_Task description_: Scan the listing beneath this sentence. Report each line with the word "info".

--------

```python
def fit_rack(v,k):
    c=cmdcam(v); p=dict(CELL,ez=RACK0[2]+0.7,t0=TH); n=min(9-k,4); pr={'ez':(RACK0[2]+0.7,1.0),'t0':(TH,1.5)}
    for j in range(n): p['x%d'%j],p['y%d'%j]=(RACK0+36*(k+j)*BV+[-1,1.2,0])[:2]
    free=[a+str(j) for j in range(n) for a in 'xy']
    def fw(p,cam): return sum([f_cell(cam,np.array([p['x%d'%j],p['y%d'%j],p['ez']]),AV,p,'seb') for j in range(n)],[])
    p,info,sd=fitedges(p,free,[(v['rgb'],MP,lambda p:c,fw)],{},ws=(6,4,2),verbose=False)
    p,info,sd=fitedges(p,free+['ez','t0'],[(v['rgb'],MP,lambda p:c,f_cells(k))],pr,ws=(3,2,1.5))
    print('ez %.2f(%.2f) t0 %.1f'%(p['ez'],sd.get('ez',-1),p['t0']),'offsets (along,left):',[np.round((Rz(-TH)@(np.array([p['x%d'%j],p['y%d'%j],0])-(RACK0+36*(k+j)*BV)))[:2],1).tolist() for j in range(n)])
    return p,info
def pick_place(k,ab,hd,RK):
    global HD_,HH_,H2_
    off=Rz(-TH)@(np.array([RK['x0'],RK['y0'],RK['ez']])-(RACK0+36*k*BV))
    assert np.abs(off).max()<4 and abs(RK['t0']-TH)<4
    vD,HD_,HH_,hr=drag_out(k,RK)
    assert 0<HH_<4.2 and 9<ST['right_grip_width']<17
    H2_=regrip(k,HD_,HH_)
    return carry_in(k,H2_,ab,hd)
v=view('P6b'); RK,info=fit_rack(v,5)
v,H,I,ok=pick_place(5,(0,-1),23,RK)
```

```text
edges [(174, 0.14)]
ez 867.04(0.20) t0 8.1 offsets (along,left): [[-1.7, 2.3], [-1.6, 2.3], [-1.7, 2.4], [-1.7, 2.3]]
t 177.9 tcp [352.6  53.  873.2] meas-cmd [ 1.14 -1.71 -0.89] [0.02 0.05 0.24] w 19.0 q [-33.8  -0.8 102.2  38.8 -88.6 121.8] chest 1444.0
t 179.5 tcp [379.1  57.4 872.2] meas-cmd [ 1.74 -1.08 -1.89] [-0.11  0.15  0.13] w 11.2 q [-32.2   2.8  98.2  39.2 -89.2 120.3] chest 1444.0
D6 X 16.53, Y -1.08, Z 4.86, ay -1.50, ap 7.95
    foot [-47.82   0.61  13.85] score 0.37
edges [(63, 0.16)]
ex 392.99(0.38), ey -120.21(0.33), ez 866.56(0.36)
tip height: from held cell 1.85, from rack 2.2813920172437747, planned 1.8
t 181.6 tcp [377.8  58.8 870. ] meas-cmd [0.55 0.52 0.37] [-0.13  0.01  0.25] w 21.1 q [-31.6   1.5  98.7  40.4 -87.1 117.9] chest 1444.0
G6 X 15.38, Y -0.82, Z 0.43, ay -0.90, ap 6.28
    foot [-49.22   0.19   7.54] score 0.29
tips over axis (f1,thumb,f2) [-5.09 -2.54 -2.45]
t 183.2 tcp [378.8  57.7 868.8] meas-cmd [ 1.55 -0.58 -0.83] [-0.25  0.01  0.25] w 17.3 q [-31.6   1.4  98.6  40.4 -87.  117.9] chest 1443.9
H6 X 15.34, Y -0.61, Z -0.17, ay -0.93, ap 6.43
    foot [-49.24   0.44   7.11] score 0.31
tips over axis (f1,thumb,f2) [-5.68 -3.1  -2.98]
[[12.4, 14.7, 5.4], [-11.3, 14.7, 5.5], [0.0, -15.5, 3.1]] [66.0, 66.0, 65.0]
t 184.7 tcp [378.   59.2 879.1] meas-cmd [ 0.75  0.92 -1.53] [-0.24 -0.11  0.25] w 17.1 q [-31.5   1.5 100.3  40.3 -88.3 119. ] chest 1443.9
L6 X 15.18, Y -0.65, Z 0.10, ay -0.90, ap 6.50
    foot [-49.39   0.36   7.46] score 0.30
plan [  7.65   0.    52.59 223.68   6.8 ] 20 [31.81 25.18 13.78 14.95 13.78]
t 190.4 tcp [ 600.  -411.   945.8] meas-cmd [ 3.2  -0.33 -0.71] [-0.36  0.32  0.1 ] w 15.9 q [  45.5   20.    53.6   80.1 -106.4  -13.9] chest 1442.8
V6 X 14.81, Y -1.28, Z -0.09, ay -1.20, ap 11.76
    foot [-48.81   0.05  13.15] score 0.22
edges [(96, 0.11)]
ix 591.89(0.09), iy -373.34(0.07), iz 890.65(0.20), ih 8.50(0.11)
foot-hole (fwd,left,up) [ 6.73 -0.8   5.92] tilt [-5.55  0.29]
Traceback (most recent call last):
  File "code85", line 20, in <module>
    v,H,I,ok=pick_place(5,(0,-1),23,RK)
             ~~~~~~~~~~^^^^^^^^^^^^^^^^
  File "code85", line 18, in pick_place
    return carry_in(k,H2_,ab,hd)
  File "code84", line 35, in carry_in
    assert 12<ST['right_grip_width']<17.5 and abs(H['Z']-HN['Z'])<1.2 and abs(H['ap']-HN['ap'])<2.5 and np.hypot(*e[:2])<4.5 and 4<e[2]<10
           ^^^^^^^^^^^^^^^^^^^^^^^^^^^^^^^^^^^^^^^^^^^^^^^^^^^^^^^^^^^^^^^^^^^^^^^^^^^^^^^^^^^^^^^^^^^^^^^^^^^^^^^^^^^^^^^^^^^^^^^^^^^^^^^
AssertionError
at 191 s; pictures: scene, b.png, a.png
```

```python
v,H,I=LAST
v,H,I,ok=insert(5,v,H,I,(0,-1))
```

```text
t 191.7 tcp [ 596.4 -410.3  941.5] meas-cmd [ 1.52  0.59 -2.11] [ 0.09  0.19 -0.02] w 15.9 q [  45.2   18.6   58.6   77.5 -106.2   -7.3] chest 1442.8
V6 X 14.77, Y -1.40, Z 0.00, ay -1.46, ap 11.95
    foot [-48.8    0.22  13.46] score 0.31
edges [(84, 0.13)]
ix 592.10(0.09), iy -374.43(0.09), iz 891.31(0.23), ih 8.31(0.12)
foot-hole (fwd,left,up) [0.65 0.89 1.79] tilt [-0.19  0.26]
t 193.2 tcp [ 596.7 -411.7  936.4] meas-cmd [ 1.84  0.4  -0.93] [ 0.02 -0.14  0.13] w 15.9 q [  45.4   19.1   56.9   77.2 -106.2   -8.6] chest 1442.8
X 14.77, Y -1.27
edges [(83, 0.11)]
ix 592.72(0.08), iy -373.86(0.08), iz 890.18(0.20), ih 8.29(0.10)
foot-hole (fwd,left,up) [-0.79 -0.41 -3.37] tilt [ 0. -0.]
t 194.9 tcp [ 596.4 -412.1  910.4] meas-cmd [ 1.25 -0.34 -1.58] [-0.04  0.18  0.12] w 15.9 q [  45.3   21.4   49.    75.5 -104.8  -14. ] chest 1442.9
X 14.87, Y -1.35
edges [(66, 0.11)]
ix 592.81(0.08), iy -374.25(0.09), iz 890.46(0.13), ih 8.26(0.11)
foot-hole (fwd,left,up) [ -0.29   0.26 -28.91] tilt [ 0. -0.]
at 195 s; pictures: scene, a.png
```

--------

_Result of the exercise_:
    p,info,sd=fitedges(p,free,[(v['rgb'],MP,lambda p:c,fw)],{},ws=(6,4,2),verbose=False)
    p,info,sd=fitedges(p,free+['ez','t0'],[(v['rgb'],MP,lambda p:c,f_cells(k))],pr,ws=(3,2,1.5))
    return p,info
v=view('P6b'); RK,info=fit_rack(v,5)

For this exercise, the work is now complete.